鄧石如篆書的變法,對後世產生著深遠的影響。“完白得力處在以隸筆為篆,吾嘗謂篆法之有鄧石如,猶儒家之有孟子,禪家之有大鑒禪師,皆直指本心,使人自證自悟,皆具廣大神力功德,以為教化主,天下有識者,當自知之也。”(《廣藝舟雙楫》)在康有為心目中,鄧石如就是篆字書法的“教主”。鄧石如之後,追隨者沿著他開闢的路徑繼續著篆書的傳承。

客觀冷靜地分析,鄧石如篆書無疑還有待發展。清代後期書壇上,一些有識之士開始有意識地從鄧石如的蔭附中脫離出來,另闢蹊徑,尋找新的出路。吳熙載、楊沂孫、徐三庚、趙之謙、吳昌碩等人,在繼承的基礎上又不斷出新。

李剛田先生曾做過分析:吳熙載在鄧氏篆書之“實”中稍加虛靈,更見純熟;徐三庚誇張了鄧氏篆書的疏密對比,以流動、飄逸的線條自創一格;趙之謙繼承鄧氏融合秦漢的思想和殺鋒用筆的技巧,於方勁嚴整之中見秀姿;吳昌碩加強長鋒羊毫作書而產生的筆力蒼厚之感,使線條具有金文意味,並將行草書體勢引進篆書。他們往往以鄧石如書法風格的某個方面為突破點加以擴充套件和延伸,從而各自形成了鮮明的個性。

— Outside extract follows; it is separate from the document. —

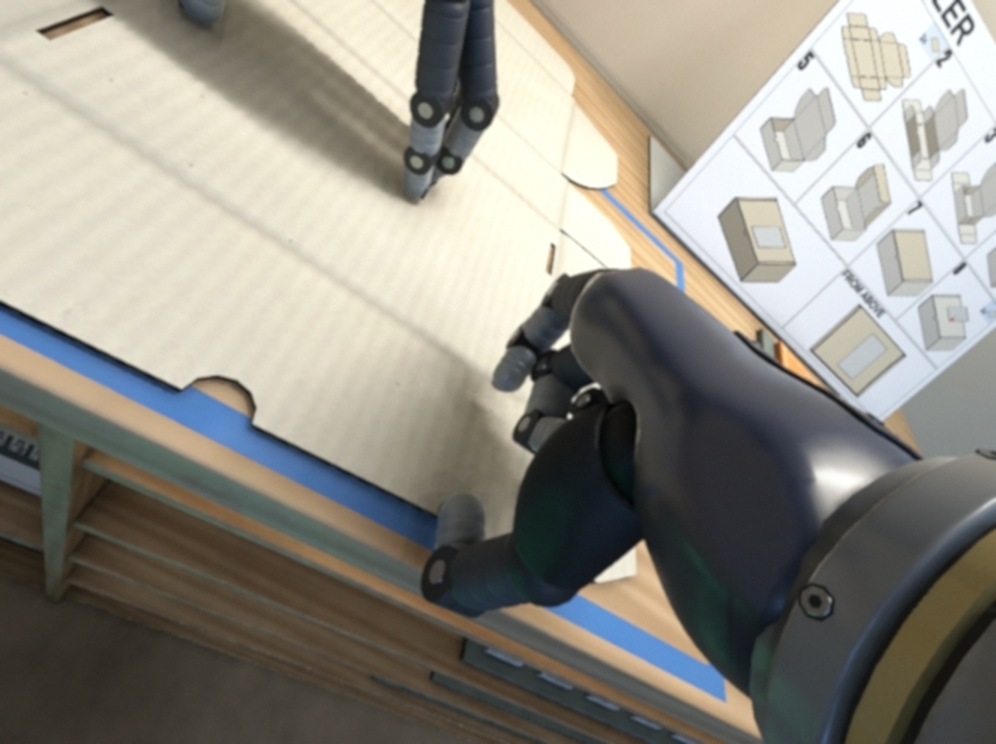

如果從創作成就上論,他們中的許多人已經超越了鄧石如,有出藍之譽。尤其是清末民初的吳昌碩,他打破篆書結構的正勢,並把《石鼓文》結體糅合進來,“從鄧到吳經過了一百多年,才完成了篆書從用筆到結構打破‘二李’之正而走向正側變化的過程”,篆書“終於走上了以追求筆墨變化和結構變化為特點的藝術之路” 。

客觀地說,篆書藝術發展過程中,不無例外地,人們孜孜追求字形、筆法上的變化,而在氣韻上總有點讓我們覺得意猶未盡。鄧石如身後,由於金石考據研究的不斷髮展,碑學運動更加深入,書法研究也不斷地向更早溯源,書法審美觀隨之發生變化。清後期書家不斷擴大取法範圍,廣泛吸收先秦的金文、秦漢詔版文、璽印文、磚瓦文、符節文等,在篆書創作上各有建樹。獨具風格者有吳大瀓、吳昌碩等人。

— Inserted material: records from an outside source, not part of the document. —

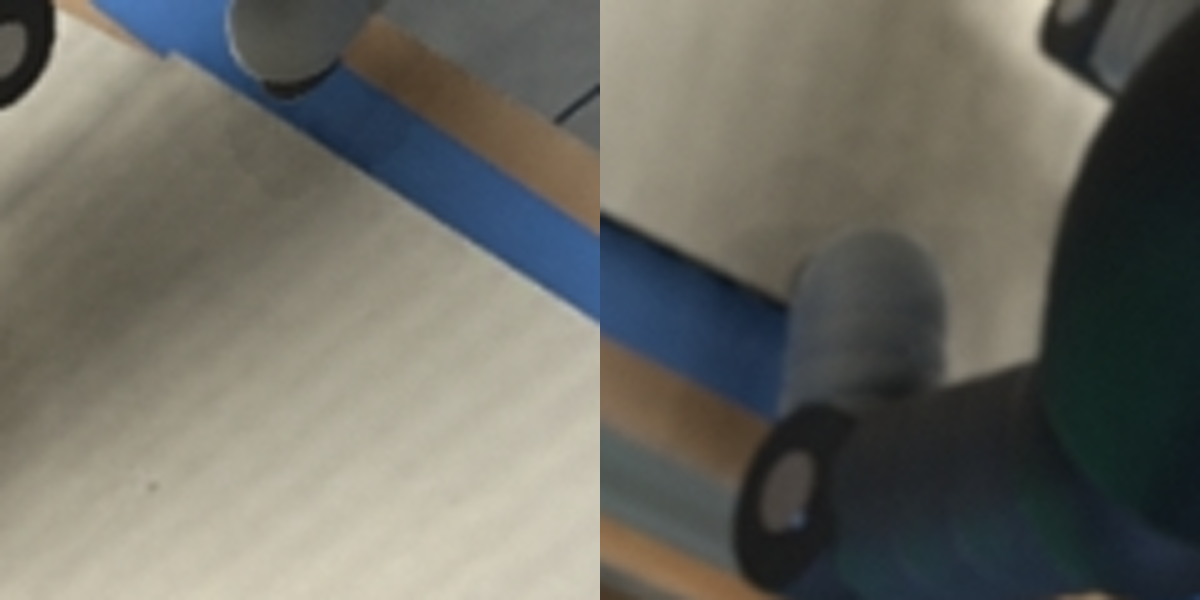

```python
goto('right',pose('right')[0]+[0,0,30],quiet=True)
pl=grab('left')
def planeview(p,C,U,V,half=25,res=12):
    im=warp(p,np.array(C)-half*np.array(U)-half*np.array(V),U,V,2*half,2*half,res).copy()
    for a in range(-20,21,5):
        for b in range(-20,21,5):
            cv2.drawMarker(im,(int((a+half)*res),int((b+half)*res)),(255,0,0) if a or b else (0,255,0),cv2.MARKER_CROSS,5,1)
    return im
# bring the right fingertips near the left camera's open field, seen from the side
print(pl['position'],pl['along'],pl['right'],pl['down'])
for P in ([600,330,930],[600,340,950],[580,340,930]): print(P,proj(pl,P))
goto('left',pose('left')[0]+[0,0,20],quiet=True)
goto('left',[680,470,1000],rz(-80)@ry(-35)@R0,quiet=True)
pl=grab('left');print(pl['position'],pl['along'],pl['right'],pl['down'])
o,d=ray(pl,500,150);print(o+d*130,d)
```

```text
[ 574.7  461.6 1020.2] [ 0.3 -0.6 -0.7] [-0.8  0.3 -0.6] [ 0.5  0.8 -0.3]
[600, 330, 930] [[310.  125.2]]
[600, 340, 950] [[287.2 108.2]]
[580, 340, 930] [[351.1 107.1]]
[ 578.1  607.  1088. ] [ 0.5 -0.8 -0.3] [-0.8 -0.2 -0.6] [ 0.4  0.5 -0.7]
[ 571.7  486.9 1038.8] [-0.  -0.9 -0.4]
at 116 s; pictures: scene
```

吳大瀓一生研究金石,其篆書吸收了石鼓、金文的意趣而朴茂疏朗;吳昌碩在篆書上力攻《石鼓文》,並陶熔三代金石文字,取勢峻拔,筆力雄厚。清後期篆書藝術得到長足的發展,從甲骨文到大小篆諸體,書家都進行過嘗試並取得成功。人們透過字法、筆法的變化,形成了多種創作樣式。篆書發展已經很成熟了,往前走一步都很難。吳昌碩篆書結構過於講究姿態,用筆過於追求生辣,表現出對形式的在意,使我們覺得缺乏一種精神。苦心經營而稍有偏差,就顯得“做作”,違背了書法藝術精神。

書法研究丨鄧石如篆書的變法及其對後世影響

鄧石如篆書四條屏(二)

討論書法藝術,我們最終都要談到屬於精神層面的境界問題。書法的最高境界是無法之境。迨至民國黃賓虹,其篆書不事張揚,平淡從容,一派天真爛漫。黃賓虹以“民學”思想倡導“內美”藝術觀。他以為,三代金文透露著華夏民族祖先的藝術創造力,展現出一種自然生髮的自由美。他浸淫其中,會心自如地表達了古樸自然、虛靜沖和的審美趣味。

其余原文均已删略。